When it comes to advancing my career as a freelance artist, my biggest challenge or frustration would have to be being the right candidate for the right job. Here’s the explanation broken down into segments of why I derived on this answer.


Too many hands in the pot:

As a freelancer, I don’t have as much industry experience compared to some professional artists. With the popularity of concept art and illustration for games and film growing, we also have to add all the young and eager artists who are paying to learn the same thing. Now this should not be as troubling because I’ve been preparing myself with a few skills overtime, but now we have more artists flooding the market which in turn makes some companies/studios not care as much about hiring at a certain rate, and we also have the young inexperienced artists who want the exposure so much that are willing to work for less. When we add the incredible amount of artists worldwide, we get into how much money can we pay an artist vs. how much money do we get in return. Again, it boils down to experience and your ability to market yourself as a professional artist.


Tools of the trade:

When we talk about learning a software to create the next best and coolest looking thing in the shortest amount of time, concept artists are huge into this. A while back it was Photoshop. Then we got into photobashing, 3D, Keyshot style rendering, and recently, VR painting. Now this shouldn’t matter because all of these are just tools, but in some way it does as studios and clients want to play with the same toys and features setting the trend for the next generation of games, films, shows, or advertisements. Some artists argue that it all comes down to the knowledge you have with design fundamentals. I agree in a big way, but I also know that when you stop learning a tool and stick to your old school way of designing, you can fall behind rather quickly. Unless you’re one of the greats, which seems to find more rarity nowadays, learning a tool will give you an extra edge. If we go back to the first point, you have a vast amount of artists who are also learning these things in order to compete for the same jobs.

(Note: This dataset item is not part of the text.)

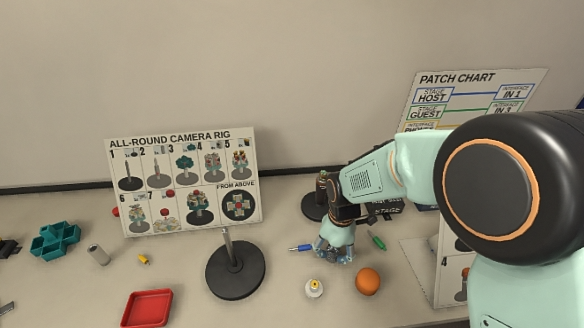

Now, I mentioned before that I didn’t have as much experience as some professional artists who are competing for the same jobs. I have a rather high bar set for myself, as any artist should, and for me it has been important to start working with higher level studios/companies, skipping smaller gigs. In order to combat this, I’ve taken more of a back seat to improve my skills in order to compete at a higher level. When trying to find these higher level jobs, I now run through the trouble of having the skills, but not the experience of working in a studio or with a range of clients. We start the catch 22 argument with you need the experience to work. A way to bypass this could happen by living closer or having more access to smaller studios/companies willing to hire a more inexperience artist in order to coach and propel them to the next level. I also need to add the having the right experience with making and knowing how to handle contracts with clients/studios. This is so important that not knowing how to do it right can have undesirable effects with your work and brand as an artist. There is also the competition against your own teachers and heroes. When you want to play with the big boys, you also have to able to handle yourself against them. This means knowing how to do the right designs quickly and effectively. When you have to compete at the rate of speed of your own heroes and teachers while making things look good and fresh, it can be daunting and frustrating.

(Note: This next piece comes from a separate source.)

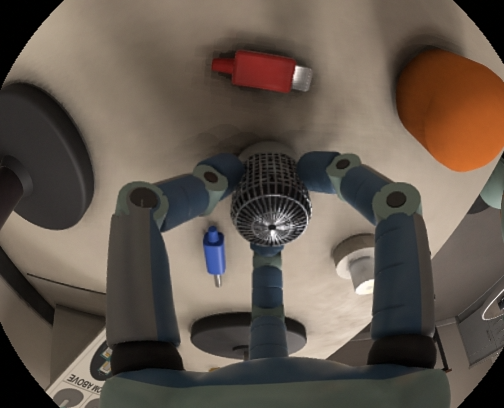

In an age where communication is so easy to have worldwide, finding a job as a concept artist is easier than ever. For some, having the media presence is a little harder so living in a good location where more jobs are available is key. The challenge I face is finding the right kind of jobs that can be flexible and are willing to accept me as a freelance artist working remotely. I’ve had a few issues where my location created a bit of a problem in landing a job. Again, we can go back to the experience you have as an artist. I have a good friend of mine who is very experienced as a designer on what he does, that he doesn’t need to worry about working on-location. He does tell me that the company wants him to move to their location (the company is in a different state). Living in the right place can definitely affect your chances of finding more opportunities in this industry. Since this is a bit of an issue for me, I have to resort to another challenging topic.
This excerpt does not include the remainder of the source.